Enforcement Persists

At the 2018 meeting of the Health Information Management Systems Society (HIMSS), OCR Director Roger Severino said that although the second round of HIPAA audits has ended, there is "no slowdown in our enforcement efforts."  He emphasized that these enforcement efforts include entities of all sizes, including the “smaller and quiet” entities as well as the larger ones, stressing that entities that hold PHI “need to treat it like gold."

If an OCR investigation determines that no violation has occurred, the findings are documented and the case is closed.  However, if violations are identified, the covered entity may be required to: 1) implement voluntary compliance (develop, implement and use processes and procedures to monitor HIPAA adherence); and/or 2) enter into a resolution agreement (a contract signed by the covered entity and OCR), under which the entity must perform various compliance-related tasks and submit to monitoring for up to three years).  A corrective action plan detailing how the compliance plan will be carried out is often developed along with the resolution agreement.  Fines are imposed in some cases, and criminal penalties occur in extreme situations.

In 2017, for example, Children’s Hospital of Dallas paid $3.2 million for failing to implement a risk management plan and to encrypt ePHI on its laptops, work stations, mobile devices and removable storage media until 2013.  The hospital had filed a data breach report in 2010 following the loss of an unencrypted, non-password-protected mobile device and another in 2013 following the theft of an unencrypted laptop.  An OCR investigation revealed that the hospital issued unencrypted mobile devices to nurses and allowed members of the workforce to continue using unencrypted laptops and other devices.

Reports of HIPAA resolution agreements and civil monetary penalties surface regularly on OCR’s website and in news reports, revealing new ways in which privacy and security regulations have been overlooked, misunderstood or neglected.

Top Troublespots

Following are 10 of the most common reasons for HIPAA citations, from Laurie Zabel, CHC, CPC, of MedSafe.  We encourage providers to incorporate consideration for all of these scenarios into their HIPAA compliance plans.
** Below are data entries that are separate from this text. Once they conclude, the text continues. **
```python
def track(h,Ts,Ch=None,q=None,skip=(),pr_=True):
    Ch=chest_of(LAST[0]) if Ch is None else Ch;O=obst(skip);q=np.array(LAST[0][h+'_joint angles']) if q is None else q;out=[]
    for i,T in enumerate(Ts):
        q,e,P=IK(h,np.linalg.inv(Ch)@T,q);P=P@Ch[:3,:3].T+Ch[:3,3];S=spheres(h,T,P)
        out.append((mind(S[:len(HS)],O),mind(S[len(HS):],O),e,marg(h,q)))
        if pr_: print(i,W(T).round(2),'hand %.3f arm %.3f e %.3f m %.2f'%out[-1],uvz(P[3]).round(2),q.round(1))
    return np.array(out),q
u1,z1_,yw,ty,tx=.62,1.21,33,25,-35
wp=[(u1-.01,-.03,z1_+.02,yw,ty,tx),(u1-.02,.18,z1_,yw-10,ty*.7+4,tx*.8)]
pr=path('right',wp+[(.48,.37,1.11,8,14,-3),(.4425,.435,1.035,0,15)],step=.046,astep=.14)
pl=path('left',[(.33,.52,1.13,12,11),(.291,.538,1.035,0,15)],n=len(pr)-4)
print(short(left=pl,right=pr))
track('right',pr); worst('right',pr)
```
Employees disclosing information, such as employees gossiping about patients to friends or co-workers.

Medical record mishandling, such as leaving a patient chart in a location where another patient can see it.
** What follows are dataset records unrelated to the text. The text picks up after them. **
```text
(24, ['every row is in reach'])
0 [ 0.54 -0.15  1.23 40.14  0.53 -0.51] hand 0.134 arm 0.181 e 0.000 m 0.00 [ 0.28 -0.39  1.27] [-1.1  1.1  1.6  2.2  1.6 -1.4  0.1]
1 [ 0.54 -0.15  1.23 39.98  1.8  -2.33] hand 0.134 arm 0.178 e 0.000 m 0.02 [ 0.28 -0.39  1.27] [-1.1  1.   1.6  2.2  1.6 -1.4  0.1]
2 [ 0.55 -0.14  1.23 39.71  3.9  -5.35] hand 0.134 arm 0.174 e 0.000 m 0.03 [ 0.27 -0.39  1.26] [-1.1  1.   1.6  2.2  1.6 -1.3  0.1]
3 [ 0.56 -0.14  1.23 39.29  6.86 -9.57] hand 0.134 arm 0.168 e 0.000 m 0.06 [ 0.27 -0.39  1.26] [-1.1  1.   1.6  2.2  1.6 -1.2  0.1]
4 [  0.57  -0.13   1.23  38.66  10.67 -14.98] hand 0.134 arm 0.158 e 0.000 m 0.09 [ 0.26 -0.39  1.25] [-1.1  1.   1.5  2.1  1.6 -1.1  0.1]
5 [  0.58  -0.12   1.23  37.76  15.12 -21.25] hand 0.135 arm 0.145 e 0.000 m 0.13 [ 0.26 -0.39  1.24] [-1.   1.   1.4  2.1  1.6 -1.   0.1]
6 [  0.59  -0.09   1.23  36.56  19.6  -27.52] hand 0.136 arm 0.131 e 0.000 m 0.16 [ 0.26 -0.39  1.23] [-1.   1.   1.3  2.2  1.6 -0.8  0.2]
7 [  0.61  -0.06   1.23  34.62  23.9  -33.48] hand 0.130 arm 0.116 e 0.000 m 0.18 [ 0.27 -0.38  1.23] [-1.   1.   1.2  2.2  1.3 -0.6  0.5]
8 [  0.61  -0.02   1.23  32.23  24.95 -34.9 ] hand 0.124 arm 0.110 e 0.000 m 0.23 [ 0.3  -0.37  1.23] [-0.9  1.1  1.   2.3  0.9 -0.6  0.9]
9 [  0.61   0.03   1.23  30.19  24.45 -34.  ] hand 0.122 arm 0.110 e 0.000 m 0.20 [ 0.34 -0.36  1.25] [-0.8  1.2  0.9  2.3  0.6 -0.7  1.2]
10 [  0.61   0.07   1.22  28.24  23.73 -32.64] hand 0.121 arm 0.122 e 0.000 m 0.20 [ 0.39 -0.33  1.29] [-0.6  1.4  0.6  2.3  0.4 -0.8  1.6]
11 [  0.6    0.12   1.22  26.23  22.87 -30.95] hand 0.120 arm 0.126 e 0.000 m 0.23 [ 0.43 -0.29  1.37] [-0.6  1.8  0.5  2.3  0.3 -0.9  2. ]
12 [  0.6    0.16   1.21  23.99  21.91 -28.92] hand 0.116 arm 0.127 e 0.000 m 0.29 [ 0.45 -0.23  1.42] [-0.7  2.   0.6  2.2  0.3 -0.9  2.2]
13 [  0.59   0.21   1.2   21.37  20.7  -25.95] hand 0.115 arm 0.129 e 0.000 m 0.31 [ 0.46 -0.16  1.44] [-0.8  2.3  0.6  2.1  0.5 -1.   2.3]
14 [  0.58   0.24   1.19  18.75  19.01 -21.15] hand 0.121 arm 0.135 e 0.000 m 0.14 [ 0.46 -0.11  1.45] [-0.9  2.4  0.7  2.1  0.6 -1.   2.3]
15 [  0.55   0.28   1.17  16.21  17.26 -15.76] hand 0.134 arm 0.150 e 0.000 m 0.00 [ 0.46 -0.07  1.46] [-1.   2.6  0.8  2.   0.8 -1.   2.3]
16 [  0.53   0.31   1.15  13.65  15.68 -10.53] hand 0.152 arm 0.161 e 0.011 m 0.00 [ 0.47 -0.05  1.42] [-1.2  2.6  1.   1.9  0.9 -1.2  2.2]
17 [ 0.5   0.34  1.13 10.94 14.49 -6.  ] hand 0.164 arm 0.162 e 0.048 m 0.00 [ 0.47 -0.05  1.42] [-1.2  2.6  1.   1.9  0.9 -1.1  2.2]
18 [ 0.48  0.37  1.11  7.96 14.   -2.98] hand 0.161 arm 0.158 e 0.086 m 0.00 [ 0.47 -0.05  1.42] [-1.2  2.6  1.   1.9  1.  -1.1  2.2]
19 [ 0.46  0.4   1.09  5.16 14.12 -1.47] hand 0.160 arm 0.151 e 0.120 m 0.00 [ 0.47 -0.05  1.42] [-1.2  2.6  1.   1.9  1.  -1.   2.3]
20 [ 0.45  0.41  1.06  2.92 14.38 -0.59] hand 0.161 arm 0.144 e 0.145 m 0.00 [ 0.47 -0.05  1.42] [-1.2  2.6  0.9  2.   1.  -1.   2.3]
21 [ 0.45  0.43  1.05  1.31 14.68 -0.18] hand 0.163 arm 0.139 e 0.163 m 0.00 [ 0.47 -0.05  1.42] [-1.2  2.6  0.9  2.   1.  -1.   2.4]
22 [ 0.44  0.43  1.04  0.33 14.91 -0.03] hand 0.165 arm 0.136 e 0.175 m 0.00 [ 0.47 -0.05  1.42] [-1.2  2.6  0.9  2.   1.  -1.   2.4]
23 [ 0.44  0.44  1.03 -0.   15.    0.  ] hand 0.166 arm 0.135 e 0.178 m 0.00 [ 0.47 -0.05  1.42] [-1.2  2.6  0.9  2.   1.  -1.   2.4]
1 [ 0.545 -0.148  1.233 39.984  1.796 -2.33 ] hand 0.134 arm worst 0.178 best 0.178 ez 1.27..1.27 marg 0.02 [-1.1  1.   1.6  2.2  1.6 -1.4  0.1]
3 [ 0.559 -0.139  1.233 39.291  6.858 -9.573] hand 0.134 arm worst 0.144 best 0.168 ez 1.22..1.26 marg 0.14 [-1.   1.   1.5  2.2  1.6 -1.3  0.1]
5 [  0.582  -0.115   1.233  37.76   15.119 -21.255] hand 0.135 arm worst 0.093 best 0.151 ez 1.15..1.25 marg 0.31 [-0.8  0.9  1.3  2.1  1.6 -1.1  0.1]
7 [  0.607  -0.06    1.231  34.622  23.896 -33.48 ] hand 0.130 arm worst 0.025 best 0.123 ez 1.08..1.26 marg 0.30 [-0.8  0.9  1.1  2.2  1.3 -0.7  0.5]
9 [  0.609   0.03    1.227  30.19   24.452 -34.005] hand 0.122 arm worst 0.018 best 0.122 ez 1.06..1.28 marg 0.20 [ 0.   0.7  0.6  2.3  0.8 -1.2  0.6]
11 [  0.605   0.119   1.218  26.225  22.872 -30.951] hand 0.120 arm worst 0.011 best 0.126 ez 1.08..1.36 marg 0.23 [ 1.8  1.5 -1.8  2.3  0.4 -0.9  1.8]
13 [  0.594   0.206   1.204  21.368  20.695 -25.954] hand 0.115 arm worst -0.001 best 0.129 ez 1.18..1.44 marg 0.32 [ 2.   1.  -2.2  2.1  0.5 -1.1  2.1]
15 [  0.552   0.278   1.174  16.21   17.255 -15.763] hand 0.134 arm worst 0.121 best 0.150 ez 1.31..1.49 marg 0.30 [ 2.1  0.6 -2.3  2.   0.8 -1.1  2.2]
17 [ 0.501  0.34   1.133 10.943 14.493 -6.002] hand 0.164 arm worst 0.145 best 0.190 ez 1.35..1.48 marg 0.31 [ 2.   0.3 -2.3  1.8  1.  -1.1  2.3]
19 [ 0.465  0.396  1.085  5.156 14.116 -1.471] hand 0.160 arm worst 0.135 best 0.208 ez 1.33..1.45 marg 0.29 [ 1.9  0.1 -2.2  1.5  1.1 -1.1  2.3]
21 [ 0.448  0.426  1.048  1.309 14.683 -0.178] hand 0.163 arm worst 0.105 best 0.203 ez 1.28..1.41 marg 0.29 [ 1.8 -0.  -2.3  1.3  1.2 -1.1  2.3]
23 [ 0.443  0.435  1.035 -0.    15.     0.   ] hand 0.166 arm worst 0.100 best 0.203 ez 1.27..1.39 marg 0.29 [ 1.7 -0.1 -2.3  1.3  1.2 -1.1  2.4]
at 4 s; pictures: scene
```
Lost or stolen devices.  All devices must be password protected and encrypted.  Mobile devices are most vulnerable to theft.
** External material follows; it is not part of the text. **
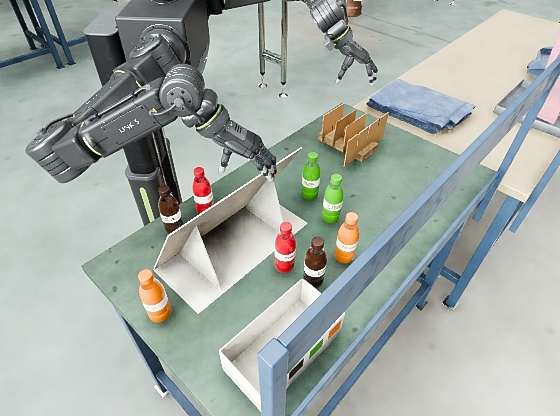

Texting patient information.  Texting is easy and may seem harmless, but it is potentially placing patient information in the hands of cybercriminals.

Social media.  All employees should know that the use of social media to share patient information is a HIPAA violation.

Employees illegally accessing patient files.  Whether out of curiosity, spite or as a favor for a friend, unauthorized access to patient information is illegal.

Social breaches.  An individual may ask innocently about their friend, who is a patient. It is best to have an appropriate response planned well in advance to reduce the potential of accidentally releasing PHI.

Authorization requirements.  Written consent is required for the use or disclosure of an individual’s PHI that is not used for treatment or payment. It is always best to obtain prior authorization before releasing any information.

Accessing patient information on home computers could result in a HIPAA violation if the screen is accidentally left on and a family member uses the computer.

Lack of training.  HIPAA law requires all employees, volunteers, interns and anyone with access to patient information to be trained.

We advise medical groups to check with their hospitals about the facilities’ HIPAA compliance programs as well.

OCR has extensive resources to assist organizations in understanding the requirements and implementing the necessary measures to promote compliance, including a Security Risk Assessment Tool, training materials for employees and staff, and a HIPAA FAQs search tool.